Supreme Court Clarifies Definition of "Supervisor" for Title VII Harassment Claims

July 2013
Employment Law

In a 5-4 decision, the United States Supreme Court in Maetta Vance v. Ball State University clarified when an employee will be considered a “supervisor” for purposes of holding an employer liable for an employee’s alleged harassment under Title VII of the federal Civil Rights Act  of 1964. The Court held employers are only liable for harassment by “supervisors” when that employee has the authority to take tangible employment actions against the plaintiff.  For all other employees, an employer is only liable under Title VII if it knew or should have known that unlawful harassment was occurring but failed to take action.  Although this ruling does not impact the standard applied in California under the Fair Employment and Housing Act (“FEHA”), it has significant implications for businesses with employees working outside of California and for harassment claims in California brought under Title VII.

Factual Background and Lower Court Rulings
Maetta Vance (“Vance”) worked as a catering assistant for Ball State University’s (“BSU”) Dining Services, alongside catering specialist Saundra Davis (“Davis”).  Although the precise nature and scope of Davis’ duties varied, she did not have the authority to hire, fire, demote, promote, transfer, or discipline Vance.  After lodging several internal complaints with BSU, based on her interactions with Davis, Vance filed charges of discrimination with the Equal Employment Opportunity Commission (“EEOC”).  BSU attempted to address the problems between Vance and Davis, but they continued.  In 2006, Vance filed a lawsuit in the federal court in Indiana and alleged, among other things, that Davis subjected her to a racially hostile work environment in violation of Title VII and that, because Davis was Vance’s supervisor, BSU was liable for the alleged harassment.

On summary judgment, the District Court ruled in favor of BSU and held that the university could not be held liable for Davis’ alleged racial harassment because Davis was not a “supervisor” under Title VII in that she did not have the authority to hire, fire, demote, promote, transfer or discipline Vance.  In addition, the District Court concluded, BSU could not be held liable under a theory of negligence because it responded reasonably to all incidents of which it was aware.  On appeal, the Seventh Circuit affirmed.

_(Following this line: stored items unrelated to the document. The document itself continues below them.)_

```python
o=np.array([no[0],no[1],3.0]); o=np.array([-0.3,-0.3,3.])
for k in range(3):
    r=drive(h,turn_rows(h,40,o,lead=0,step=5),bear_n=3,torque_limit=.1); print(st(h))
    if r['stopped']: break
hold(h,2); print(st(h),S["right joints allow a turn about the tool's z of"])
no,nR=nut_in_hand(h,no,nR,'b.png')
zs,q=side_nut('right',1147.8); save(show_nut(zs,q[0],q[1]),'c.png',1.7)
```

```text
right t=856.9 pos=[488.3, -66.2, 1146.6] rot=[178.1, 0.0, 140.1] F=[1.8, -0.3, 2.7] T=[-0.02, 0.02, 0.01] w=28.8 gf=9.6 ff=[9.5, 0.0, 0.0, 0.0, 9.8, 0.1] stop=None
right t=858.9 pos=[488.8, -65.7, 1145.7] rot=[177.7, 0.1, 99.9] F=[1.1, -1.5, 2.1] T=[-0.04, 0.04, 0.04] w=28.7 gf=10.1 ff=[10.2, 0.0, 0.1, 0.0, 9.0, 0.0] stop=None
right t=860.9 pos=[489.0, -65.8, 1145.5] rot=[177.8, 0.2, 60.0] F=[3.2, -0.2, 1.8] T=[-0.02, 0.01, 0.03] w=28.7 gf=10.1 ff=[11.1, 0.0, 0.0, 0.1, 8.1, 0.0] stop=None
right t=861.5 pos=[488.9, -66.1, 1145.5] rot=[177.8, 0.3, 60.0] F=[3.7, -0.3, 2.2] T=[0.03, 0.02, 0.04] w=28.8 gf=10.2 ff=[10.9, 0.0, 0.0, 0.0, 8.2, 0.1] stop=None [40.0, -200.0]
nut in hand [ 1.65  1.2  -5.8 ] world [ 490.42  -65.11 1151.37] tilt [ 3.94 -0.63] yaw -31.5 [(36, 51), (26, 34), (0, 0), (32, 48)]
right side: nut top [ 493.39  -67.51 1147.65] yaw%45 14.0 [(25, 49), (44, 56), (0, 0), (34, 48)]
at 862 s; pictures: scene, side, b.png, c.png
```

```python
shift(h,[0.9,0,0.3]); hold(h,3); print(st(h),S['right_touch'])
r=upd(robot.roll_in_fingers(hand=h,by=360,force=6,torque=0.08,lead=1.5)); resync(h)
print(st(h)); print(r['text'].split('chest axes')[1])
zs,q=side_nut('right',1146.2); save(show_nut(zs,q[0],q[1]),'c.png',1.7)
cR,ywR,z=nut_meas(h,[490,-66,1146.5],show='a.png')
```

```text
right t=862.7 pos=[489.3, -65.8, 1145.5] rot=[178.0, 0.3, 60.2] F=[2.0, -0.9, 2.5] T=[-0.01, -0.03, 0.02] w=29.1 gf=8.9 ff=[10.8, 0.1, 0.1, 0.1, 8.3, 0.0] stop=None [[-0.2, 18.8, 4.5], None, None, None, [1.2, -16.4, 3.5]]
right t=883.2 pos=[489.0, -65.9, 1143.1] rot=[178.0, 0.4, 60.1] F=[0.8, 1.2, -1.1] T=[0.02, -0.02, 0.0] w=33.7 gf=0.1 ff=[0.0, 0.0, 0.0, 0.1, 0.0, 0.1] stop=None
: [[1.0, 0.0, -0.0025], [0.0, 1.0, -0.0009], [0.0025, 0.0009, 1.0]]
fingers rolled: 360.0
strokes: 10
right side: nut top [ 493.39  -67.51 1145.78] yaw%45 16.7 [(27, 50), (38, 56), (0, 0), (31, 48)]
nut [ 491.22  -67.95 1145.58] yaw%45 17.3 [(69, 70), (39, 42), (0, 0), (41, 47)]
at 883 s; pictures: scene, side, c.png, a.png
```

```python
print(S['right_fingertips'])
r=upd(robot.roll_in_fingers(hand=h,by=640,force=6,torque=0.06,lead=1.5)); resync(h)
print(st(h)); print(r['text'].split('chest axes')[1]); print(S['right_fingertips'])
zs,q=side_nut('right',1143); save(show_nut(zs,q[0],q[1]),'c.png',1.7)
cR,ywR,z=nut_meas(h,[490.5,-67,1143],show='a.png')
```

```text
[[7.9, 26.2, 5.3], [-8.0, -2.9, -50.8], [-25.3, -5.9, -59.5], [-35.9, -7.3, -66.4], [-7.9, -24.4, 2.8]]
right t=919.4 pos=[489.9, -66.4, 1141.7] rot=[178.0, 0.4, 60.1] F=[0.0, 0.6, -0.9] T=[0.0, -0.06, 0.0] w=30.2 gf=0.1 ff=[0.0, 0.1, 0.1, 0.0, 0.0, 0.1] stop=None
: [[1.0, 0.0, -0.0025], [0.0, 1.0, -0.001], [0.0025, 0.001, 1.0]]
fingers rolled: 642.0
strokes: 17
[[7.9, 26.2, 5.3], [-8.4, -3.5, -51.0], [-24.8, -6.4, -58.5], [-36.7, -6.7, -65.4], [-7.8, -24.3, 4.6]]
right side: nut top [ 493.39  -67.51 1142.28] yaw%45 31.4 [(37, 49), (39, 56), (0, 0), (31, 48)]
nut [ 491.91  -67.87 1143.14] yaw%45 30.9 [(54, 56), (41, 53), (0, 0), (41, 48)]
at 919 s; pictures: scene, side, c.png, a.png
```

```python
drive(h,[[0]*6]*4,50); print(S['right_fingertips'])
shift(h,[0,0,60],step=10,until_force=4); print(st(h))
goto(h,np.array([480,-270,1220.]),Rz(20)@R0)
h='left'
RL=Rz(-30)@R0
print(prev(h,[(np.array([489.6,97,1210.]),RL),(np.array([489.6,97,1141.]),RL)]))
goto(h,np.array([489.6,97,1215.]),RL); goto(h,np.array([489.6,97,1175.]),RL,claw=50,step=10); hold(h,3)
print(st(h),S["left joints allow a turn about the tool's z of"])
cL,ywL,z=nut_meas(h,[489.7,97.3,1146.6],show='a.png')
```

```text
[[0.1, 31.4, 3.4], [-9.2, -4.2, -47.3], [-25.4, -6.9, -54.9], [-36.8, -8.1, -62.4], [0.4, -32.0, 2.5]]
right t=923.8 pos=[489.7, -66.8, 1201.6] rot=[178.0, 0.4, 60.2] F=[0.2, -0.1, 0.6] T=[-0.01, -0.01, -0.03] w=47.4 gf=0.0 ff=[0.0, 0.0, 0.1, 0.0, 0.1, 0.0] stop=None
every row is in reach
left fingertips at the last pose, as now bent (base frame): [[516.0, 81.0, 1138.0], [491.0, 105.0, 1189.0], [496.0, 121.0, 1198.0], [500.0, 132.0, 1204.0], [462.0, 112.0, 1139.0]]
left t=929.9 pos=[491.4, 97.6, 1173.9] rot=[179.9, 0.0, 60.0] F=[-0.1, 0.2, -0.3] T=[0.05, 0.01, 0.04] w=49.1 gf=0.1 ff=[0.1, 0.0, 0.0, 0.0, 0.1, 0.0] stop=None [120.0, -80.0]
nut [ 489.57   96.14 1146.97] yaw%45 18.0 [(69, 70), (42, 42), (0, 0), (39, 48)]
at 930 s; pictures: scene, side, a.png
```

State of the Law Before the Supreme Court’s Review
Title VII prohibits discrimination based on an individual’s race, color, religion, sex, or national origin.  In the 1970s, courts began applying Title VII to harassment claims involving hostile work environments.  Initially, courts applied a negligence standard to determine whether an employer was liable for harassment by its employees.  Under that standard, an employer was liable only if it knew or reasonably should have known about the harassment but failed to do anything.  This continues to be the standard for harassment by a coworker.

Over time, however, different rules developed for cases in which the alleged harasser was a supervisor.  In 1998, the United States Supreme Court held that an employer may be liable even when it does not know of harassing conduct, where its employee creates a hostile work environment and the harassing employee is a supervisor who takes tangible employment action against the plaintiff.  In addition, the Court held that even when a supervisor’s harassment does not result in a tangible employment action, an employer may be liable for the supervisor’s conduct unless it proves that: (1) it exercised reasonable care to prevent and promptly correct any harassing behavior; or (2) the plaintiff unreasonably failed to take advantage of any preventive or corrective opportunities that were provided, such as an anti-harassment policy and complaint process.

In all cases, a threshold question must be answered: Is the alleged harasser a “supervisor” or merely a coworker?  Prior to Vance, the United States Supreme Court had not determined what it meant to be a “supervisor” and the lower courts had a split of opinion.

Supreme Court Holding
The five-justice majority in Vance held that an employee is a “supervisor” for purposes of employer liability under Title VII if the employer gives him or her the power to take tangible employment actions against the plaintiff, i.e., the “supervisor” is able to effect a “significant change in employment status, such as hiring, firing, failing to promote, reassignment with significantly different responsibilities, or a decision causing a significant change in benefits.”  Because the parties agreed in Vance that Davis did not have such authority, and because there was no evidence of negligence on the part of BSU, the Court affirmed judgment in favor of BSU.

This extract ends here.